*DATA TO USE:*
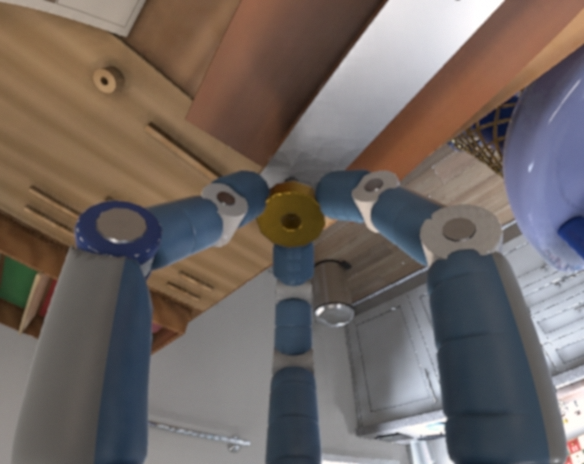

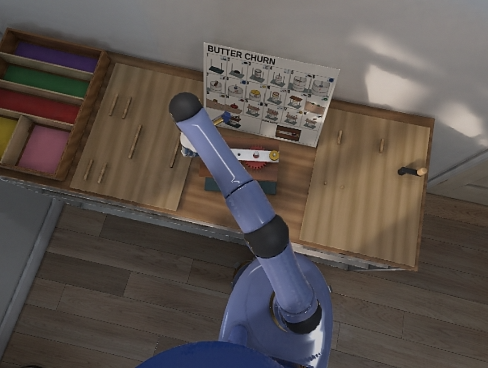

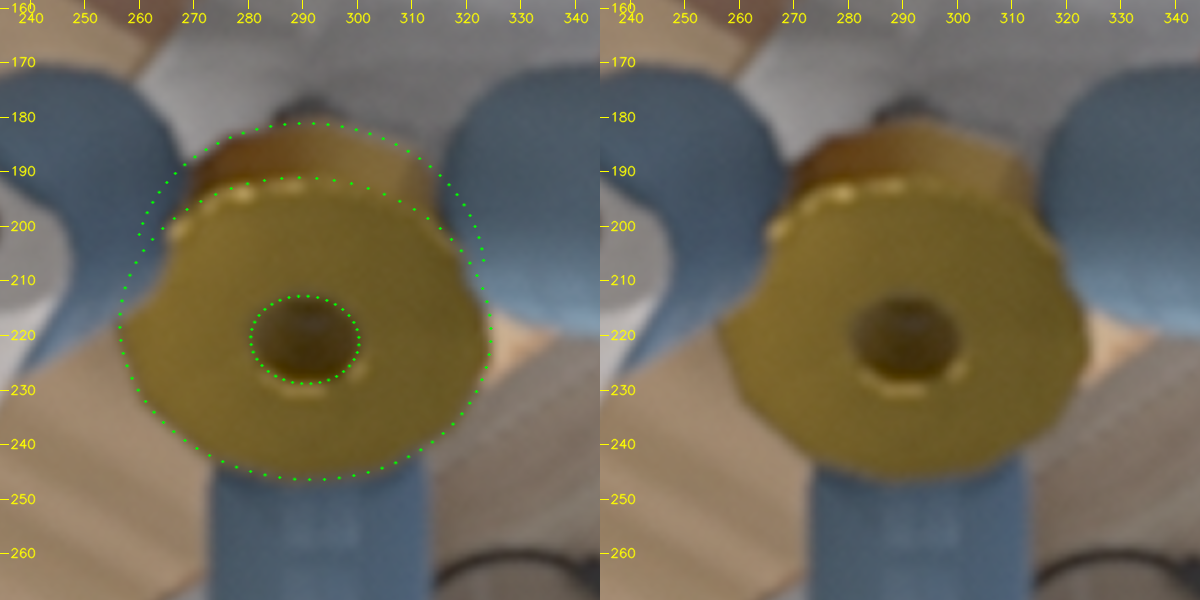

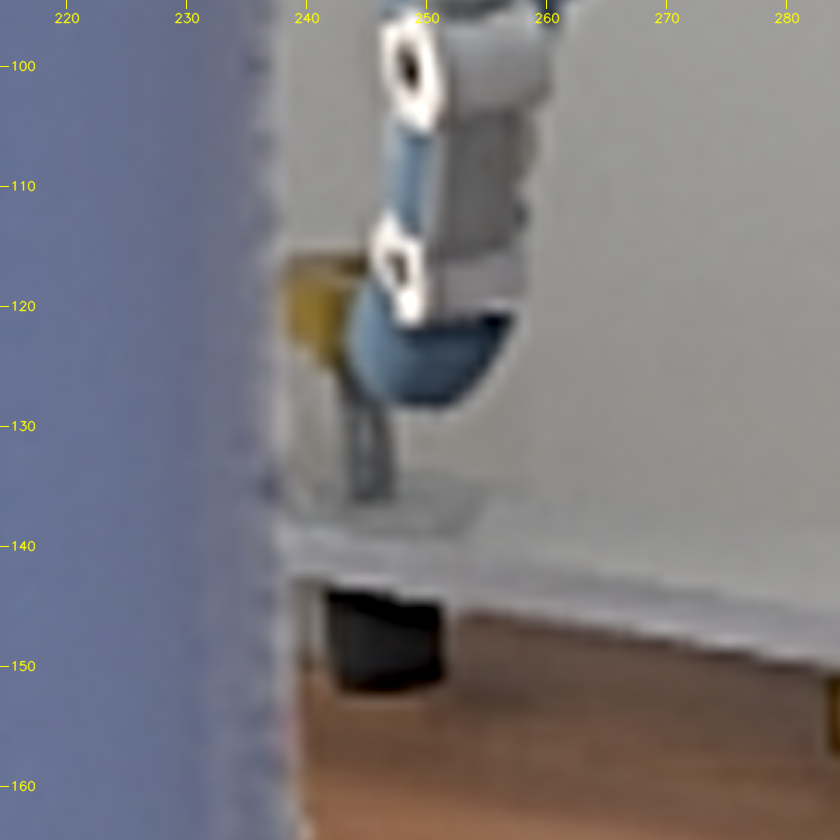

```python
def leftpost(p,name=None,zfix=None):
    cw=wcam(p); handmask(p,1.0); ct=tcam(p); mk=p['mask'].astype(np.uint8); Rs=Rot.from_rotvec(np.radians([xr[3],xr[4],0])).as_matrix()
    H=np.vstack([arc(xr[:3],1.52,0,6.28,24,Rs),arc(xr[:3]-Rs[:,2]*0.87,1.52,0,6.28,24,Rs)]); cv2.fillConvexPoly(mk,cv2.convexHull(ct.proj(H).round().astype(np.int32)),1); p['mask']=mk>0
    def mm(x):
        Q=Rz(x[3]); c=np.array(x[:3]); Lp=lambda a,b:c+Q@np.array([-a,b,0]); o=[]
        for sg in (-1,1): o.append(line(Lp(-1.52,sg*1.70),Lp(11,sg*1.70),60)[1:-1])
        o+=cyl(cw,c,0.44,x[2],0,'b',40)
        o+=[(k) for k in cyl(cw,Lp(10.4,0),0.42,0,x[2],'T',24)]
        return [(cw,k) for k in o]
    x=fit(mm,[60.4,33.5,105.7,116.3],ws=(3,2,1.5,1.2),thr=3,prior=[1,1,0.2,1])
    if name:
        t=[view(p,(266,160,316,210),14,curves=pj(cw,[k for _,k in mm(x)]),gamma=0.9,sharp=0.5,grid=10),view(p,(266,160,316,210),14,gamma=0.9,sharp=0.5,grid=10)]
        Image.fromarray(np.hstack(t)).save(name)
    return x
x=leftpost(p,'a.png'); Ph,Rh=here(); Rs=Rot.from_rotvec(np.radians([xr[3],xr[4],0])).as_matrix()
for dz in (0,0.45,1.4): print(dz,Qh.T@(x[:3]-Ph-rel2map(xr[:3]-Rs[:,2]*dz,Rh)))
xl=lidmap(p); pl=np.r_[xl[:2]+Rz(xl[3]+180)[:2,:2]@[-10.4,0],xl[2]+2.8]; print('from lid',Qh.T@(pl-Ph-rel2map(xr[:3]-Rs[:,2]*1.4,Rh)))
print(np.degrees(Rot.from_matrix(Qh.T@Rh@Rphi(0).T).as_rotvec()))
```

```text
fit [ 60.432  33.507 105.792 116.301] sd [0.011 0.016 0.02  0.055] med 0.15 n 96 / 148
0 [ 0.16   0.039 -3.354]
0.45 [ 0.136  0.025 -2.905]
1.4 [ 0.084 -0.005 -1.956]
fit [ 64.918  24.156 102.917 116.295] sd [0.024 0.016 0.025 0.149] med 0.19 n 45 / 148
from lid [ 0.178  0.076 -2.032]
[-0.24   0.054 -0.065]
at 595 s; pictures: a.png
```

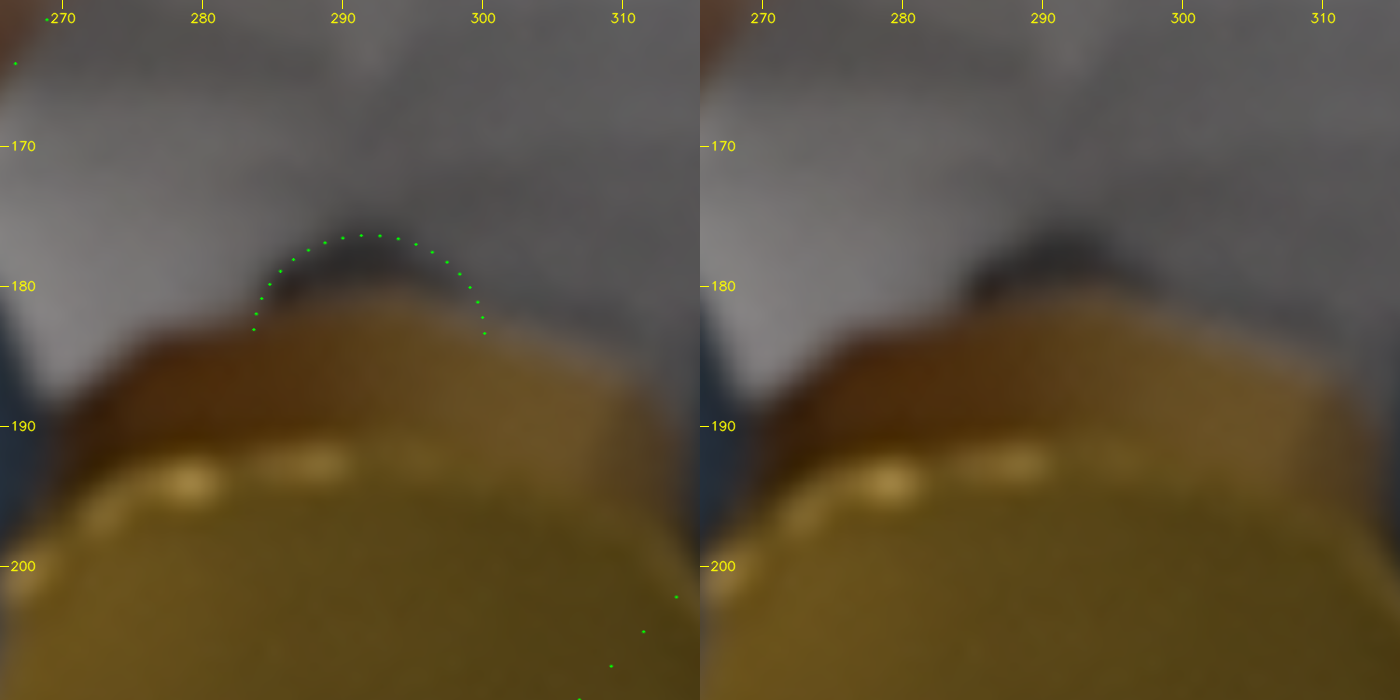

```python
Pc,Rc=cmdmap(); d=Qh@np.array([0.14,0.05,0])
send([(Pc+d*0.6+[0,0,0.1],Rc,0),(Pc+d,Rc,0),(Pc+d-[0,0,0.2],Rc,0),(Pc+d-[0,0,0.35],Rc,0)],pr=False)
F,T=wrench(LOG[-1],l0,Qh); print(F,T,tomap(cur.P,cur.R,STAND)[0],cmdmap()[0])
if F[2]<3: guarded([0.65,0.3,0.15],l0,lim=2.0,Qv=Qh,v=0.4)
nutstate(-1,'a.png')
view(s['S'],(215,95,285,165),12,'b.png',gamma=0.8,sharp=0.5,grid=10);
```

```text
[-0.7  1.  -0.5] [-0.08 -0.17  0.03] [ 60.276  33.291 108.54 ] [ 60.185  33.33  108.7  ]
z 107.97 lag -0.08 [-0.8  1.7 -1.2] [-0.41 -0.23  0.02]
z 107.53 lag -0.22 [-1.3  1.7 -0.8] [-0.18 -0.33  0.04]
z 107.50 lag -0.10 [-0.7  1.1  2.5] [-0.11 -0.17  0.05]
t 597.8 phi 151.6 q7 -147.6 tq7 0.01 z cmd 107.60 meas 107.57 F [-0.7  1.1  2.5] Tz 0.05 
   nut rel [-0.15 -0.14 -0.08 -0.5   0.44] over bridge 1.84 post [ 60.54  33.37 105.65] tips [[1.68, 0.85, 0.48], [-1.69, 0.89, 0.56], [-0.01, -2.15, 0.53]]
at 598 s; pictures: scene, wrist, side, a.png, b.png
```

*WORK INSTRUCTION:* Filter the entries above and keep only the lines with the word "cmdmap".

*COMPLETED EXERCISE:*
Pc,Rc=cmdmap(); d=Qh@np.array([0.14,0.05,0])
F,T=wrench(LOG[-1],l0,Qh); print(F,T,tomap(cur.P,cur.R,STAND)[0],cmdmap()[0])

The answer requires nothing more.